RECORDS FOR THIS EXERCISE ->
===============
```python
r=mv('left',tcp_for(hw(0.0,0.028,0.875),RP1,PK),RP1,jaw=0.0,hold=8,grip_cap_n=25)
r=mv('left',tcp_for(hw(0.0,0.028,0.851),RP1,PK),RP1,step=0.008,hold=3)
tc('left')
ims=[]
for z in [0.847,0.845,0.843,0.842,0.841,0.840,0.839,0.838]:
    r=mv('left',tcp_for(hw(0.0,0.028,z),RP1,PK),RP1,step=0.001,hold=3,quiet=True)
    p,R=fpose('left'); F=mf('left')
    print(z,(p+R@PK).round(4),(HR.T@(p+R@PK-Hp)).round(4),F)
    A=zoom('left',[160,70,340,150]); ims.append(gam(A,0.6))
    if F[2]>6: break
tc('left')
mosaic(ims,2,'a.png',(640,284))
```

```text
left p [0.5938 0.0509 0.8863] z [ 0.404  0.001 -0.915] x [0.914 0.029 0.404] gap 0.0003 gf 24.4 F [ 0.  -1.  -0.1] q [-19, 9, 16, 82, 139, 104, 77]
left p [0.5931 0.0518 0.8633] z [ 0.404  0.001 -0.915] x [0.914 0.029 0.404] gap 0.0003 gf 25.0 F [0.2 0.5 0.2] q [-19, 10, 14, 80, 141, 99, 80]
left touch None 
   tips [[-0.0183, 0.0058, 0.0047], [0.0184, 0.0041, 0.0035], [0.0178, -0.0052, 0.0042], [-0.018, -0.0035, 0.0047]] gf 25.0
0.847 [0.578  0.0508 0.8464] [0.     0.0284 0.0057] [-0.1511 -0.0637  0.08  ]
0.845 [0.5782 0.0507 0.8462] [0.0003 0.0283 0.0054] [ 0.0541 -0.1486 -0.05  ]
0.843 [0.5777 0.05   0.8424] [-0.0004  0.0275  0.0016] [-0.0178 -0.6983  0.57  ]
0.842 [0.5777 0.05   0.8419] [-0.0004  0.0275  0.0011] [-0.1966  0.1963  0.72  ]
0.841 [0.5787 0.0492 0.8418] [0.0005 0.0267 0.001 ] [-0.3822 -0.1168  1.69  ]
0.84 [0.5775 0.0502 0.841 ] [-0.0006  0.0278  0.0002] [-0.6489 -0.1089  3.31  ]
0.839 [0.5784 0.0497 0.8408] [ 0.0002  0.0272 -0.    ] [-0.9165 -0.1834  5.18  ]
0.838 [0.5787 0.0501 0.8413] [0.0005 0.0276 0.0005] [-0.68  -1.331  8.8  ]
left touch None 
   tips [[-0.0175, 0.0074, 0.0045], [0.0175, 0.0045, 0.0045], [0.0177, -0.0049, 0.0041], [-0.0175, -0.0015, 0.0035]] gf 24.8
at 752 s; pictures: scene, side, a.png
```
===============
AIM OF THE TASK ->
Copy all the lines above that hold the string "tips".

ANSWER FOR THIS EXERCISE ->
   tips [[-0.0183, 0.0058, 0.0047], [0.0184, 0.0041, 0.0035], [0.0178, -0.0052, 0.0042], [-0.018, -0.0035, 0.0047]] gf 25.0
   tips [[-0.0175, 0.0074, 0.0045], [0.0175, 0.0045, 0.0045], [0.0177, -0.0049, 0.0041], [-0.0175, -0.0015, 0.0035]] gf 24.8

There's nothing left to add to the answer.